Significance for the country
Tyrosine kinase inhibitors (TKIs) are used for targeted cancer therapy and are due to their specific mechanism of therapeutic action considered as safer for patients as well as healthcare personnel that can be exposed indirectly, compared to classical cytotoxic anticancer drugs. However, recently it has been demonstrated that some of them exert genotoxic effects in non-target human cells and environmental organisms. As the use of TKIs in cancer therapy is rapidly increasing and it has already been stressed out that knowledge gaps exist regarding the potential hazard they represent upon indirect exposure (Cass et al., 2017).
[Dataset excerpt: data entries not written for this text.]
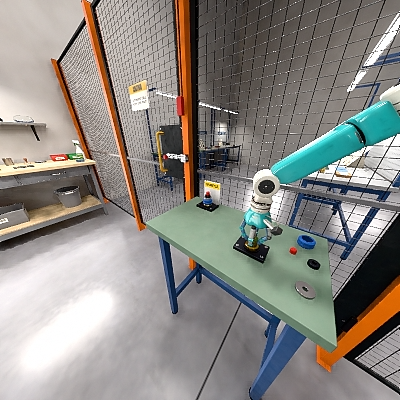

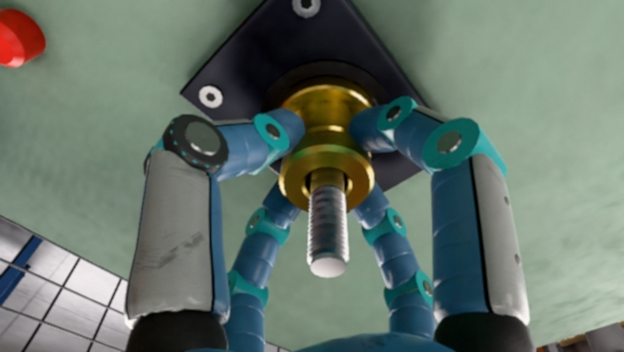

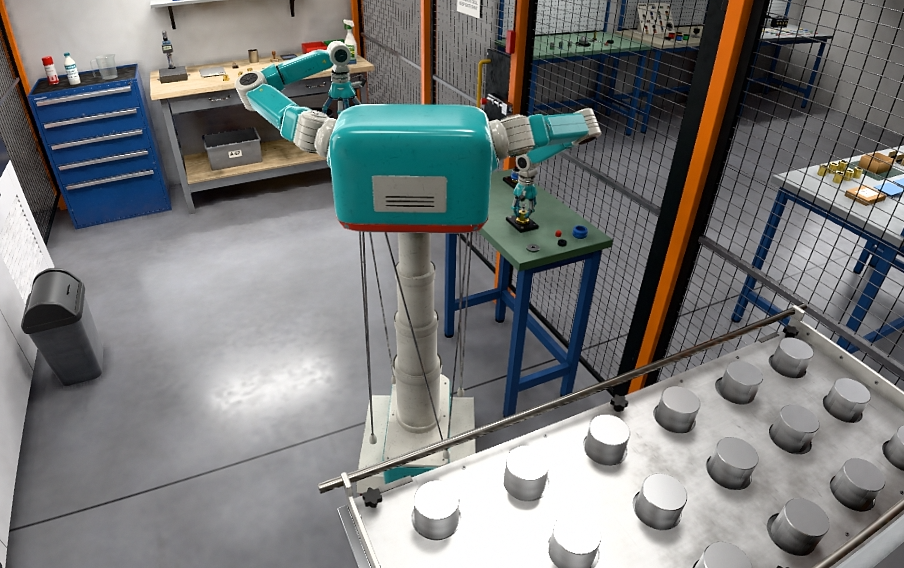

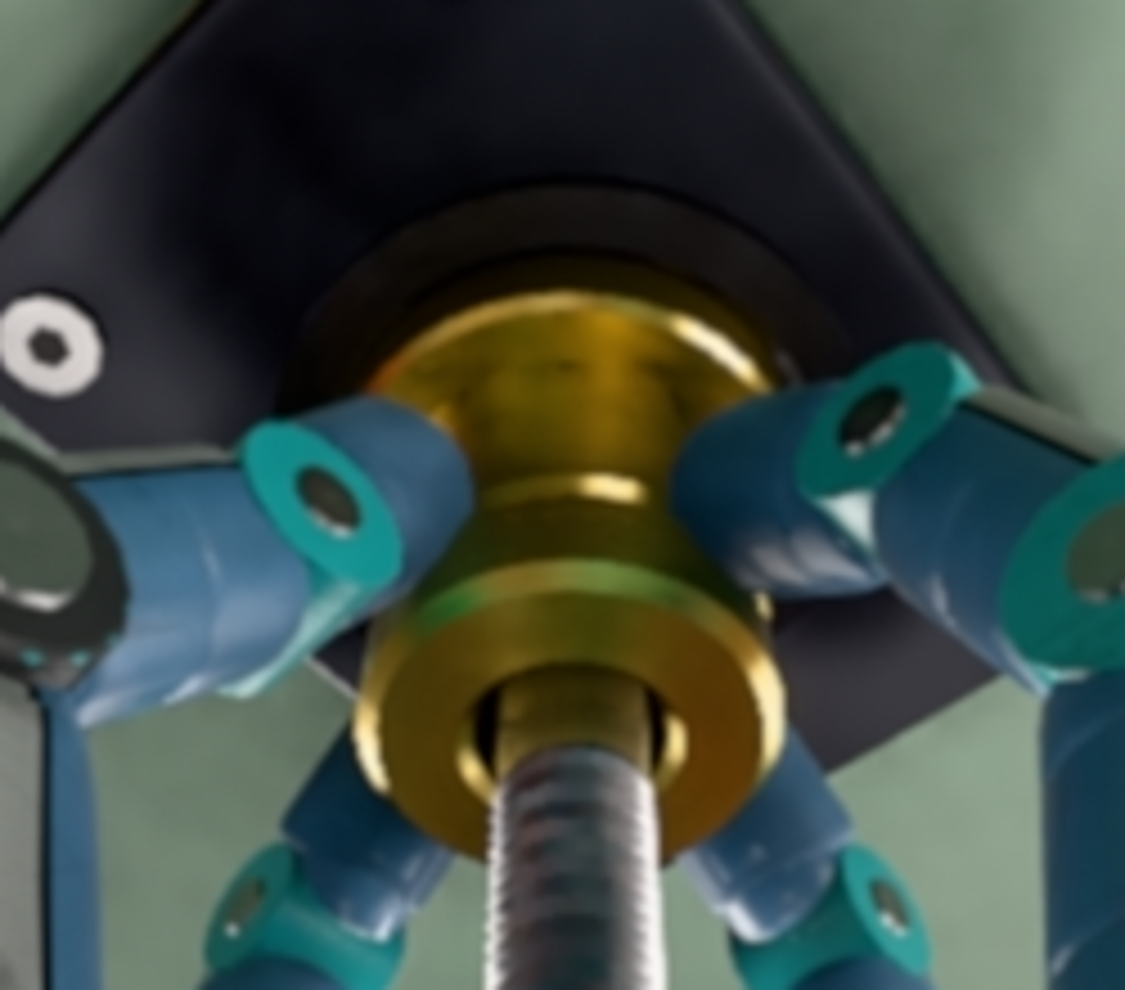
The proposed postdoctoral research project will fill the knowledge gap and provide completely new data about the potential genotoxic side effects of TKIs and the related hazard relevant for the risk assessment for healthy humans that are indirectly exposed to the residues of these compounds. A multi-level investigation approach proposed in this research project will allow us to be the first to answer how TKIs affect non-target human cells. Moreover, this will be the first study in which the effects of TKIs in combination with conventional chemotherapeutics will be explored in normal, non-target human cells. This study is unique as such detailed research has not been performed so far and especially not from the perspective of the undesired effects on indirectly exposed healthy humans.
The obtained knowledge will be of great importance as indirect exposure to TKIs can potentially affect relatively large populations. Due to predominant outpatient application of these drugs in addition to healthcare staff in hospitals also family members including children that may be more vulnerable than adults can potentially be exposed and at risk. Furthermore, the consumption of TKIs is constantly increasing, also due to the use in the treatment of other diseases. Recently, TKIs are also used for the treatment of certain cancers in pets.
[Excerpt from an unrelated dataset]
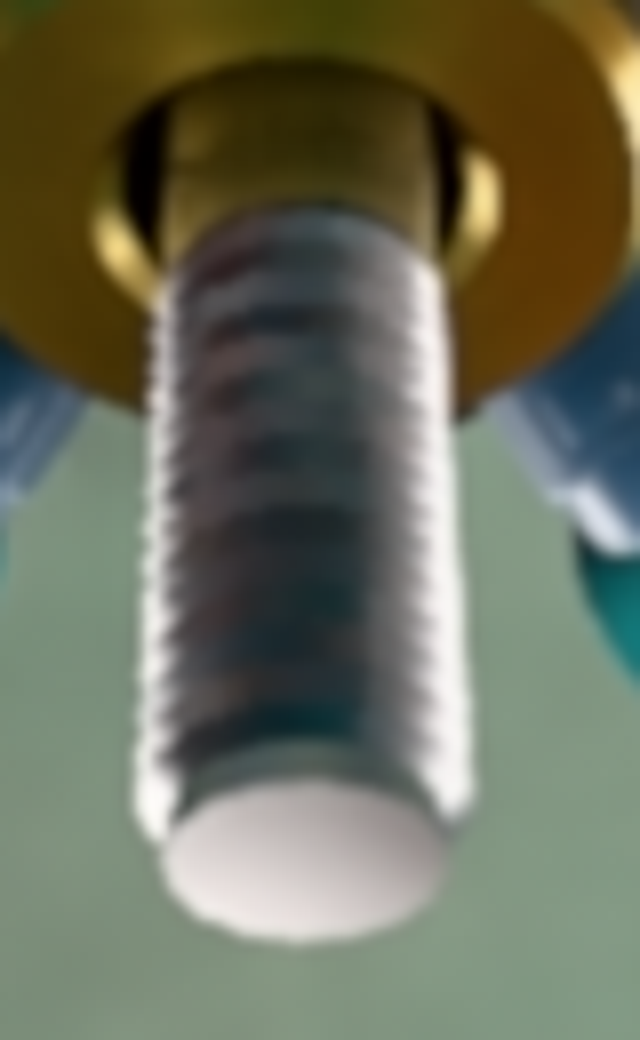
The results of this project will have important implications in the preparation of guidelines, directives and regulations for harmonized risk assessment and management (i.e. basic education and related precautions should be introduced to protect family members and caregivers from indirect or direct exposure to these drugs), which is very important for public health protection and sustainable development. In this context, the project will also contribute to national and EU policies and strategies related to human health and environment protection, i.e. to EU Occupational Safety and Health (OSH) Strategic Framework. Moreover, the newly obtained knowledge will also be useful in the future drug development.
Altogether, the obtained new knowledge will bring the answer to the fundamental question whether indirect exposure to residues of TKIs represents the risk to healthy humans related to their potential genotoxicity.